Natural Water Swimming Safety

Swimming in natural waters is very unlike swimming in pools and visitors must be aware of the safety precautions to take before taking a trip. These places are the least likely to have first-responders available and might be pretty far from the nearest hospital or for an ambulance to drive. If you are taking children, safety must take priority and distraction is non-tolerated by mother nature. Take these points seriously and enjoy your visit to a beautiful natural swimming scene.

Ocean

Oceans are beautiful, but can become dangerous quickly. Potential hazards include sand holes, high tides, swift currents, cold water, and fast moving debris. It’s wise to check the forecast before going to the beach. The forecast should make you aware of any ‘high tide advisory’. If you don’t do this beforehand, you can evaluate the tide from the beach. Double the biggest wave to know how big they might get during your visit. Always keep an eye on the ocean to detect oncoming waves. Keep your eyes on children at all times. It only takes a moment to get into serious trouble with the ocean.

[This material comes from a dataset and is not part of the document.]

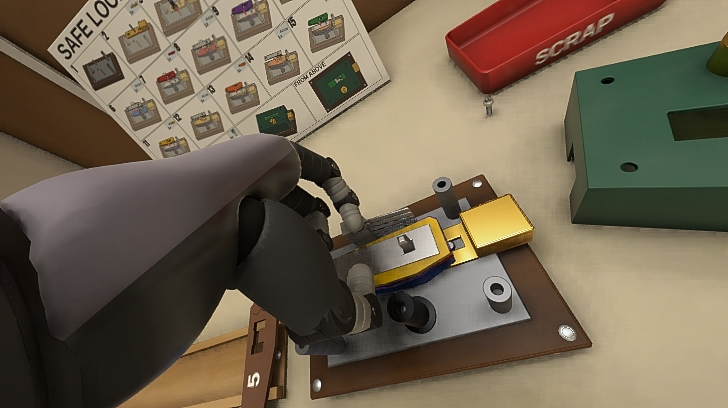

Wear flotation equipment when in a boat, on a jet ski, or just going in the ocean if it makes you feel more comfortable. Cold water can quickly steal your strength, so be aware of this vulnerability as well. If you are caught in a tide you feel out of control in, swim toward the beach parallel to the wave until you’re able to switch directions toward the safety of the beach. It’s best not to attempt to save someone who has been caught in the tide. Wave down help from a designated beach rescue tower or building.

Lakes

The most alarming dangers of swimming in lakes is not knowing the depth of where you are swimming, thunderstorms, and being far away from professional help or assistance if something were to happen. The first things you need to commit to when being as safe as possible at the lake is being trained in CPR because you might have to be the first-responder. To prevent an emergency from happening, avoid drinking alcohol while at the beach and do not play games, talk on the phone, or do anything that will distract you from watching children while at the beach. Even if your children have been taught to swim, drowning can make people panic and forget what they’ve learned. Never use pool noodles, floaties, or other floatation devices instead of life jackets. These items are not meant to prevent drowning and cannot be relied on for safety purposes. Always wear them when boating.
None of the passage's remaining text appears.